Textauszug, Seite 143:

 

Ruhe und (An-)Sturm

 

 

Ruhe. Der El-Hierro-Reisende sucht sie. Ruhe als das Gegenteil von lauter Geschäftigkeit. Als Stille ist sie die Abwesenheit alles Lauten. Wer tagsüber nach La Estaca hinunterfährt hat beides: Ruhe, Stille, aber vielleicht auch ein Gefühl von Leere. Die Leere wirkt noch lee­rer in weiten Räumen. La Estaca hat die großen Abmessungen für ein solches Gefühl.

 

Und dann sind sie da, die Kreuzfahrer. Jetzt, ab Oktober, beginnt die Saison der modernen Seefahrer. Sie kommen nicht mit einem Verband von Karawellen, sondern mit großen Ocean-Linern. Die haben verschiedene Label. Eines heißt gerade Aida.
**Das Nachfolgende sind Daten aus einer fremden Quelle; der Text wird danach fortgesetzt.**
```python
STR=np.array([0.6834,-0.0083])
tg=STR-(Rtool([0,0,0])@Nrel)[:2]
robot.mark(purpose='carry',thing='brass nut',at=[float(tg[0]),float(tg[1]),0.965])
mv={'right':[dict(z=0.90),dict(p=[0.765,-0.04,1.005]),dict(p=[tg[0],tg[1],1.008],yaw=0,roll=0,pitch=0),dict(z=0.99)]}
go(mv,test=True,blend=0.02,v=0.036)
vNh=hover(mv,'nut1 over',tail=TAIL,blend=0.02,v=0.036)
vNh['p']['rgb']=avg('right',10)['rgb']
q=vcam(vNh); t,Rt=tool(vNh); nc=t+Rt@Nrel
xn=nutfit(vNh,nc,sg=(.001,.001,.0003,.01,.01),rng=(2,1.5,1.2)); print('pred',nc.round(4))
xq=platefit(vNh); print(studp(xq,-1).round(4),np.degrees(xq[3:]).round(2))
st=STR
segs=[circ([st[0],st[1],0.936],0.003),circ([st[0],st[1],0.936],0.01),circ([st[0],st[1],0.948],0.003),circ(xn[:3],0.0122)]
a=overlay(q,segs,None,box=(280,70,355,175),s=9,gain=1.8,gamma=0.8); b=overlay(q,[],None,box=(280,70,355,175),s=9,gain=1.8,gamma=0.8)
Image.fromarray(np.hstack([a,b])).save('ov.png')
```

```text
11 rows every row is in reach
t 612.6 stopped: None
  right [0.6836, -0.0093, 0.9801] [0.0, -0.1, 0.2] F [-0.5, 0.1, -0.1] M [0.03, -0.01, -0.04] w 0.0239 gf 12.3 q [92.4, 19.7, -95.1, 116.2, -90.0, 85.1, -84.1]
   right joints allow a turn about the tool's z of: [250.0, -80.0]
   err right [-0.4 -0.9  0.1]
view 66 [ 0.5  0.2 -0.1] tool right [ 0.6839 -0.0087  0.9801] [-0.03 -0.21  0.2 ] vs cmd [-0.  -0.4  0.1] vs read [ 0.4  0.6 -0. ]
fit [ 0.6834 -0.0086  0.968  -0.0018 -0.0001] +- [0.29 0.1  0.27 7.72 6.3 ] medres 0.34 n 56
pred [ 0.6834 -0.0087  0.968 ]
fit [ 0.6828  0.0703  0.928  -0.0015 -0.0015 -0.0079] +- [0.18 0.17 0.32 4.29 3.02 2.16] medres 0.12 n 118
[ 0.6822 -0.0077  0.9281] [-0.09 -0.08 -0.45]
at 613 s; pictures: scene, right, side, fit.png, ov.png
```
Wenn die Urlauber aus dem Schiff strömen, wird klar, wie weit­sichtig der Hafenarchitekt war. Die sonst leere Kaifläche nimmt das Gewimmel gut auf, und der Besucherstrom bewegt sich zielsicher zu den wartenden Bussen. Ralf, Rieke, Dirk und Sabine begrüßen die Inselgäste. Und dann setzt sich schon ein Bus nach dem andern in Bewegung, und es geht für den heutigen Landausflug bergan.

 

Die Insel kann endlich ihre touristische Potenz herzeigen. Die Busse gleiten über die gut ausgebauten Inselstraßen, die einheimi­schen Führer können ihre Begeisterung für die Inselschönheiten wei­tergeben, die Miradores erleben einen Kapazitäts-Check in Massen­tauglichkeit, und manches Restaurant beweist sein bisher verheim­lichtes Fassungsvermögen, indem es Hinterzimmer und Innenhof öffnet. Wenn die Karawane am Spätnachmittag nach La Estaca zurückkehrt, nehmen die Ausflügler nach jeweiligem Temperament ihre Eindrücke von der kleinsten der Kanareninseln mit an Bord, und es ist nicht unwahrscheinlich, dass mancher Tagebucheintrag davon handelt, El Hierro doch in Zukunft einmal für mehr als nur einen Tag lang zu besuchen. Plötzlich ist sie präsent, die kleinste der Inseln der Glückseligen, die westlichste des Makaronesiens der antiken Griechen, die Isla Nada des Victor Álamo de la Rosa.